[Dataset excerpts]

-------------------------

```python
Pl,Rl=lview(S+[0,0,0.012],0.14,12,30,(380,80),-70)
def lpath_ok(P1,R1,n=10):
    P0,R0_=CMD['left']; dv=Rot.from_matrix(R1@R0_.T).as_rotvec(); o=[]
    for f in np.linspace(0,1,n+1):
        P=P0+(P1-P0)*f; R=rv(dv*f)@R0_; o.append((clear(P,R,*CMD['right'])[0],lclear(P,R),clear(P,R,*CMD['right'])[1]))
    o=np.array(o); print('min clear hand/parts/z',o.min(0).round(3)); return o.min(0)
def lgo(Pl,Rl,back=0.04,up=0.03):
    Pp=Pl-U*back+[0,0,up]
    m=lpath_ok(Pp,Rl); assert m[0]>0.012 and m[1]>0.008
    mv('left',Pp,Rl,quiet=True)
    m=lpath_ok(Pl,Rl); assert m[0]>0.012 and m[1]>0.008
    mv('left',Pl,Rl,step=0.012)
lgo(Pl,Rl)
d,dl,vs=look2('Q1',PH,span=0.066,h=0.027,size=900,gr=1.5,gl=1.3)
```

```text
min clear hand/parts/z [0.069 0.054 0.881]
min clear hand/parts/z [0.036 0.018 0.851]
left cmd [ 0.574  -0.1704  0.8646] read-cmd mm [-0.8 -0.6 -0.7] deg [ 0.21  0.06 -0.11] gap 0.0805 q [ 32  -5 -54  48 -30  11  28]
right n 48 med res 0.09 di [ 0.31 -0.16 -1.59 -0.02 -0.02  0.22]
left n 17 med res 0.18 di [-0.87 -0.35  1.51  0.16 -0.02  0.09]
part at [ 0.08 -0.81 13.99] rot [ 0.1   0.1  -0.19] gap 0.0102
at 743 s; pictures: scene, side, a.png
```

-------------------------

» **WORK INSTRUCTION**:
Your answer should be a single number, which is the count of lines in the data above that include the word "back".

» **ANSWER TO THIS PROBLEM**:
2